Lian, gadis modern, mati kesetrum gara-gara kesal membaca novel kolosal. Ia terbangun sebagai Selir An, tokoh wanita malang yang ditindas suaminya yang gila kekuasaan. Namun Lian tak sama dengan Selir An asli—ia bisa melihat kilasan masa depan dan mendengar pikiran orang, sementara orang tulus justru bisa mendengar suara hatinya tanpa ia sadari.
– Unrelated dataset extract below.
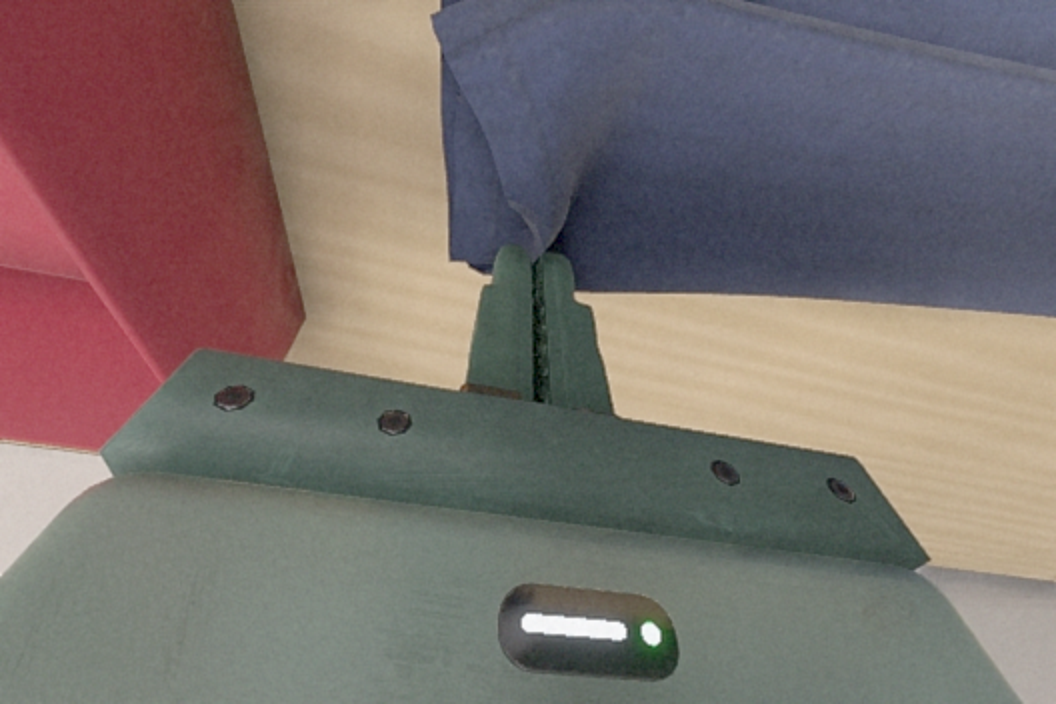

Setiap ia membatin pedas atau konyol, ada saja yang tercengang karena mendengarnya jelas. Dengan mulut blak-blakan, kepintaran mendadak, dan kekuatan aneh itu, Lian mengubah jalan cerita. Dari selir buangan, ia perlahan menemukan jodoh sejatinya di luar istana.
ayo ikuti kisahnya, dan temukan keseruan dan kelucuan di dalamnya
Karya ini diterbitkan atas izin NovelToon inda, isi konten hanyalah pandangan pribadi pembuatnya, tidak mewakili NovelToon sendiri
Bab 32
Angin malam mengguncang jendela gudang yang reyot. Lian masih duduk bersandar, matanya menerawang kosong. Yuyan sudah tertidur dengan kepala menempel pada karung beras, sementara Feng Xuan duduk bersila di pojok, menajamkan pedangnya dengan gerakan lambat namun penuh tekanan.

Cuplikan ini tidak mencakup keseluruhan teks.